Die Botschaft, dass in Wien ohnehin genug Wohnungen gebaut werden, ist daher so nicht korrekt. Es fehlen nach wie vor leistbare Wohnungen. Bei Eigentumswohnungen um eine Million Euro hingegen hat man die gute Auswahl. Wer sich eine Wohnung in dieser Preislage leisten kann, legt dann auch mal schnell die geforderte Summe auf den Tisch.
Teuere Grundstücke
Einen wesentlichen Grund für die hohen Wohnungspreise in den Ballungszentren nennt die Arbeiterkammer: Die Grundstückspreise sind in Wien von 2008 auf 2018 um 114 Prozent gestiegen. Gebrauchte Eigentumswohnungen wurden im selben Zeitraum um 98 Prozent teurer.
Gemeinnützige Bauträger dürfen aber nur Grundstücke bebauen, die nicht teurer sind als 300 Euro/. Sie sind daher auf günstige Grundstücke angewiesen.
Zu einem ähnlichen Ergebnis wie Gehbauer kommt die Wohnbau-Expertin der Nationalbank, Karin Wagner. Das am Einkommen gemessen unterste Viertel der Bevölkerung gibt 50 Prozent oder mehr ihres Einkommens fürs Wohnen aus. Laut den Berechnungen der Expertin liegt der aktuelle Marktpreis der Wohnungen österreichweit um durchschnittlich 14 Prozent über dem errechneten realen Wert. Bei den Wohnungen in Wien sind die Preise sogar um 26 Prozent höher.

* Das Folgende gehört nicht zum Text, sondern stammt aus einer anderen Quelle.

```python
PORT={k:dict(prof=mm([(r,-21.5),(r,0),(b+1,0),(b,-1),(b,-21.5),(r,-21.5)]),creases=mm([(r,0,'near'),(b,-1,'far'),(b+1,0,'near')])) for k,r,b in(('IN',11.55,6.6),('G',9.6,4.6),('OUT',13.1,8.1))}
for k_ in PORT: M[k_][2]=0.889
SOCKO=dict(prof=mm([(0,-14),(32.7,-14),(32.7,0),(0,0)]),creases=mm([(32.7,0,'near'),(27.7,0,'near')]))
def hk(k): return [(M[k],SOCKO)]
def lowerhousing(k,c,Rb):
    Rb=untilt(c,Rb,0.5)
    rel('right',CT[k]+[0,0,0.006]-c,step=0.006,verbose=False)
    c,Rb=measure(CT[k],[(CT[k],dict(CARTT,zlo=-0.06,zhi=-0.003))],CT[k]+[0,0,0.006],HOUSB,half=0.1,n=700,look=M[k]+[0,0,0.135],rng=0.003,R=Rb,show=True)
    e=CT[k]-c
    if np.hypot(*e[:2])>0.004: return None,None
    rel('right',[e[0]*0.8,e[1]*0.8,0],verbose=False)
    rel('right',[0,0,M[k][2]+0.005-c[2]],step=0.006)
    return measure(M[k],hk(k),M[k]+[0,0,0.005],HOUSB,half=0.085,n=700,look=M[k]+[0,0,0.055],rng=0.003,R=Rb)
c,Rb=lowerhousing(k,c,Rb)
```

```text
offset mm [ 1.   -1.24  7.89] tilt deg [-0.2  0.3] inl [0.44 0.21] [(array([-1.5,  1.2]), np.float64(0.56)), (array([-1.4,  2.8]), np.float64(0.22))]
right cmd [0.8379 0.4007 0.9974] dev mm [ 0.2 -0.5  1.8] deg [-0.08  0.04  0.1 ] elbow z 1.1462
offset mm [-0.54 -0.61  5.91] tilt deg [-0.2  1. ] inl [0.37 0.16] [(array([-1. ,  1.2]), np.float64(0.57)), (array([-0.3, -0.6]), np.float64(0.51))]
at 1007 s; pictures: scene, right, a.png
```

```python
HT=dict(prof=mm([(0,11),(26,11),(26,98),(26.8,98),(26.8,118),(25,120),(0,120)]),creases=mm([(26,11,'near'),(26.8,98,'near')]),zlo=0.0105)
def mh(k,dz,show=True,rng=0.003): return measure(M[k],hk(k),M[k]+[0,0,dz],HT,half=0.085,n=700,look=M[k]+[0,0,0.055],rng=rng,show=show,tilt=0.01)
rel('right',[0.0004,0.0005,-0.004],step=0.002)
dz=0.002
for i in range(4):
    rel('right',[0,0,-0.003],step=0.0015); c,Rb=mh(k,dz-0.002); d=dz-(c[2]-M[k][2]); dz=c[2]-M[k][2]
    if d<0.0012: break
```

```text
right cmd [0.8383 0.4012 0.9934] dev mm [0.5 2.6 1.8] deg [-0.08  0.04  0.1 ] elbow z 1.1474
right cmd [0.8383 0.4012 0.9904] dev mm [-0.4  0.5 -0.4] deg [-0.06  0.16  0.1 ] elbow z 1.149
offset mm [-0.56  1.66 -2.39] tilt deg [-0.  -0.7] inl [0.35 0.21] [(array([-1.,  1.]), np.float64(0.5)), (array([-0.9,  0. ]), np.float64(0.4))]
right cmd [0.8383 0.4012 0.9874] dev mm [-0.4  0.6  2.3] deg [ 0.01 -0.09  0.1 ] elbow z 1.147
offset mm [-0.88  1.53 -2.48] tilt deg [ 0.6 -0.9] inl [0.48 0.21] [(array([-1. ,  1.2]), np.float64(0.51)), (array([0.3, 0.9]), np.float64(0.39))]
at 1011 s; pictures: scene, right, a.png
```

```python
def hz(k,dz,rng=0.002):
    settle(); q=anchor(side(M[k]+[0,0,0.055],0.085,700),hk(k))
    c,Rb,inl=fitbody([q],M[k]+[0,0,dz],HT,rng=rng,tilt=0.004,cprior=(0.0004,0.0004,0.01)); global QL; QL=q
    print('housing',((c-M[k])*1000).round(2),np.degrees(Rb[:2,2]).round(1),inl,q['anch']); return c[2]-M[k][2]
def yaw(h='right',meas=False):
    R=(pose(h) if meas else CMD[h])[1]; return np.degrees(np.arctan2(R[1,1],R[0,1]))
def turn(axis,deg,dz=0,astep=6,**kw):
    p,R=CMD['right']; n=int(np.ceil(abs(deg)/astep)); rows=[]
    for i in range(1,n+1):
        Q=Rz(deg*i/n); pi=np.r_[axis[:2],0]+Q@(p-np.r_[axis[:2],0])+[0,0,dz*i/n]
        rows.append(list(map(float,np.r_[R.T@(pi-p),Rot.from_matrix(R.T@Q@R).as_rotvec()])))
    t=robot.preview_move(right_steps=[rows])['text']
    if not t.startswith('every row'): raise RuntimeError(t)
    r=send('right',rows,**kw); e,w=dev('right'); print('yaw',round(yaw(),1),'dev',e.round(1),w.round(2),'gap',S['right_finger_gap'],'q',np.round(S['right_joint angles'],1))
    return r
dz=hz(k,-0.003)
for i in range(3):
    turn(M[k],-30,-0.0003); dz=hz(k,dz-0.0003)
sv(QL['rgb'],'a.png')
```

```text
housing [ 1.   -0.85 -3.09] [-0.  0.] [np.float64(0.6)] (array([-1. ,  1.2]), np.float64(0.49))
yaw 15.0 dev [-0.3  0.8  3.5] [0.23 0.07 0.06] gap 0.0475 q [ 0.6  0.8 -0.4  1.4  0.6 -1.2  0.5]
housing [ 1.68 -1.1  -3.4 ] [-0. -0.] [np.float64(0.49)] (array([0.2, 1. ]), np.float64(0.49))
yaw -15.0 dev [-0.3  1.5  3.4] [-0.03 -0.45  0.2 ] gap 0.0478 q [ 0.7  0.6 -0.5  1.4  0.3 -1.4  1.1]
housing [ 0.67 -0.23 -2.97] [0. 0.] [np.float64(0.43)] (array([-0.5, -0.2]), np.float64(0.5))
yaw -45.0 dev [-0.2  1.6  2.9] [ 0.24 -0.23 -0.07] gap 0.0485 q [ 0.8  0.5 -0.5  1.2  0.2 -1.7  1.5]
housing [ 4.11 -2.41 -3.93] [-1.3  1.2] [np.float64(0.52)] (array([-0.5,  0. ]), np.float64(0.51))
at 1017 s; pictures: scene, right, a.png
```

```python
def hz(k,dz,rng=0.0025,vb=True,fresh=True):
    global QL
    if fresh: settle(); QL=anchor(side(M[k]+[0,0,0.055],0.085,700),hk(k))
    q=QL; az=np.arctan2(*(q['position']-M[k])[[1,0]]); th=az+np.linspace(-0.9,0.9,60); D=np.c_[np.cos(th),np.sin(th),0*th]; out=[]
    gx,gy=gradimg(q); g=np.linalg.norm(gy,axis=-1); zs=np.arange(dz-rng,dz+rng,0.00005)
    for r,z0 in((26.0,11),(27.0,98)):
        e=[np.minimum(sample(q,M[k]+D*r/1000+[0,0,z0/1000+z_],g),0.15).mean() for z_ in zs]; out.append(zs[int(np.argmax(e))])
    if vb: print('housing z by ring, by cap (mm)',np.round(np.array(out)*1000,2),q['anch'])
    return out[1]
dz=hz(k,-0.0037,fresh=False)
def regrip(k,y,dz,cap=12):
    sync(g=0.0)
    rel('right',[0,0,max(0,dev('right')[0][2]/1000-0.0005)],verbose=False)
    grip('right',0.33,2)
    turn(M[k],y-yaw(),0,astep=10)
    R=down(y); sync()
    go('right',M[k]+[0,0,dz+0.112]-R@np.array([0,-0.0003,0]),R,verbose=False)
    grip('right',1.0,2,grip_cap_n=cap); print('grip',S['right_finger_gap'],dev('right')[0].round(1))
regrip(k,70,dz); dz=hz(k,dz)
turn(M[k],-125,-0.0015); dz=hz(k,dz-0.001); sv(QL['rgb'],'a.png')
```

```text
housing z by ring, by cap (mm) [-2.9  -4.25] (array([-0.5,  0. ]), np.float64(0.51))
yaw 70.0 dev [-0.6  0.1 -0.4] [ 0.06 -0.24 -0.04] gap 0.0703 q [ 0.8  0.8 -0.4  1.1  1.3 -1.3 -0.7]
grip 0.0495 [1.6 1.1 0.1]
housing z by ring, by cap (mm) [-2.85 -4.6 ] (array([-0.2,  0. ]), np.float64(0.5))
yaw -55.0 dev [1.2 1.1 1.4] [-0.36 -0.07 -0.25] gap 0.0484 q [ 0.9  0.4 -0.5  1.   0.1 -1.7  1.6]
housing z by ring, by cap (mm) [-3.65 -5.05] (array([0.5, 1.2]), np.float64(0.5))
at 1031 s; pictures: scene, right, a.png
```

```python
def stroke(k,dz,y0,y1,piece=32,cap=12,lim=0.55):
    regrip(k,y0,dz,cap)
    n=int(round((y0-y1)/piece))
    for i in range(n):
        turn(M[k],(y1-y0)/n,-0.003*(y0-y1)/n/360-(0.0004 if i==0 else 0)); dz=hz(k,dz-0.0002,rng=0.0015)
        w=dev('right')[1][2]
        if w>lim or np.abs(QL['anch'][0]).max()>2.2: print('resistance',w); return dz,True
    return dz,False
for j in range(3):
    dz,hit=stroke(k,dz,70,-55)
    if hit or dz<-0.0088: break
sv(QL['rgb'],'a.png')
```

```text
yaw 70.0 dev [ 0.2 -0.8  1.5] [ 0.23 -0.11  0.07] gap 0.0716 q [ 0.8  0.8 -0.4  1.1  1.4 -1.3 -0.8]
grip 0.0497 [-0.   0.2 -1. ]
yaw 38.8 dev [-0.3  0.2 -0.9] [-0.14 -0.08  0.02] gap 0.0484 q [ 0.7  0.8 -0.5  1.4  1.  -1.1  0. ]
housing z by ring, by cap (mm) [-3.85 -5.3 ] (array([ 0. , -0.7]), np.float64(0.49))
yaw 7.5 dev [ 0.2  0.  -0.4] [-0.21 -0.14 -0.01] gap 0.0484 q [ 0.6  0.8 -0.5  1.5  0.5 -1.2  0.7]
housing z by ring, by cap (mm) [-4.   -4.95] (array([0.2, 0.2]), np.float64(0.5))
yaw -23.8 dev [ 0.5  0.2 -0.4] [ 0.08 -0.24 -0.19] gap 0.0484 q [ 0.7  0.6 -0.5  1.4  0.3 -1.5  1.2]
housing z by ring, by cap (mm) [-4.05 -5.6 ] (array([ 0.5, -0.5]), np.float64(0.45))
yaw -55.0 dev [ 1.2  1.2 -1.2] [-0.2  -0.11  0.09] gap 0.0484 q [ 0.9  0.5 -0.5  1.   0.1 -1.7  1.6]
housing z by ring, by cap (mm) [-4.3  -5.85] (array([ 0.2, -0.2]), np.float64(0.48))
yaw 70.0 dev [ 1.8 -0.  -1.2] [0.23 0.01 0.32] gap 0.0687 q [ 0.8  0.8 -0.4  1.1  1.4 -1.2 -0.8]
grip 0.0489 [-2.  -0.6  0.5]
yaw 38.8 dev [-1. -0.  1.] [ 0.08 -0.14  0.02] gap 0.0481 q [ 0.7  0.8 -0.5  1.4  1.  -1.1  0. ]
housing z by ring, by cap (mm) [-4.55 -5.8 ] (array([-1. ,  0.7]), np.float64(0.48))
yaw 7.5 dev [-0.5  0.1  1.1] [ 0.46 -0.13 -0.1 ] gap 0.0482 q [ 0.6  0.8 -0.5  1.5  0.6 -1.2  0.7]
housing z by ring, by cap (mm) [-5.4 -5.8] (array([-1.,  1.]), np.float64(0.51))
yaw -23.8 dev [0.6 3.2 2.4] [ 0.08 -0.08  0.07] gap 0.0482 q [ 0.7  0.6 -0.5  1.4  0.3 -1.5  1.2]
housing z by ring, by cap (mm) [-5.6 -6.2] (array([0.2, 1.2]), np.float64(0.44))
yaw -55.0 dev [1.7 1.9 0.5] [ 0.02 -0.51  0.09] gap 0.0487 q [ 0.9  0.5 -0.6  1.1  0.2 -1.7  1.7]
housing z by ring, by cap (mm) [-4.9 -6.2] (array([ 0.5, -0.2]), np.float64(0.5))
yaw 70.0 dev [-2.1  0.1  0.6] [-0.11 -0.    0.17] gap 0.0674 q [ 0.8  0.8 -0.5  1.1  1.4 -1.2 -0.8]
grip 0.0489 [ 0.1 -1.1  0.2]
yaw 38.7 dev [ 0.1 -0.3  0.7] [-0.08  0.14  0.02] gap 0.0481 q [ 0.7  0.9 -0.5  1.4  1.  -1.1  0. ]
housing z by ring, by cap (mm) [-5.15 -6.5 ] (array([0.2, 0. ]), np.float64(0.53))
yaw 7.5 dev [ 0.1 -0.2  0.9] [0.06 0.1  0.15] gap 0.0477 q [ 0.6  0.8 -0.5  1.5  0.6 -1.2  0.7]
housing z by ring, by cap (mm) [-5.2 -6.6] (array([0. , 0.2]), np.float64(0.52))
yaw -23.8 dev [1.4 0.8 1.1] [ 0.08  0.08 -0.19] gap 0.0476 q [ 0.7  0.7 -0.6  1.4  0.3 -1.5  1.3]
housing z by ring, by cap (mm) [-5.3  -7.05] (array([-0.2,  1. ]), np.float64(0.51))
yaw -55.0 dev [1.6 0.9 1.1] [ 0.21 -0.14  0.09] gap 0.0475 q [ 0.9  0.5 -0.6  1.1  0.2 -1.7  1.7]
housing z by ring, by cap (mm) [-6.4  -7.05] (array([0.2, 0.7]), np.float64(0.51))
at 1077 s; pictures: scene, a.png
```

Muss man deshalb mit dem Platzen einer Immobilienblase rechnen? Wagner glaubt das nicht. Zum einen sind die Österreicher nicht gerne hoch verschuldet und außerdem sind die Zinsen für Kredite nach wie vor sehr niedrig. Weiters habe man in Österreich anders als in anderen EU Ländern nur eingeschränkt die Möglichkeit Investitionen in den Wohnbau von der Steuer abzusetzen.
Wagner hält es für vernünftig darüber nachzudenken, ob nicht mehr Mittel für die Wohnbauförderung zur Verfügung gestellt werden sollten. Derzeit gibt Österreich lediglich ein Prozent des BIP dafür aus. Das ist im internationalen Vergleich ein geringer Wert. Die Arbeiterkammer drängt schon länger auf einen deutliche Ausweitung des Neubaus von geförderten Wohnungen.
Leichte Entspannung
Man wird sehen, ob in Wien wegen der neuen Widmungskategorie für geförderten Wohnbau mehr günstige Grundstücke für Gemeinnützige zur Verfügung stehen. Diese Widmungskategorie gibt es erst seit dem Frühjahr 2019. Nationalbank-Expertin Wagner sieht eine leichte Entspannung am Wiener Wohnungsmarkt ab Ende des Jahres 2020.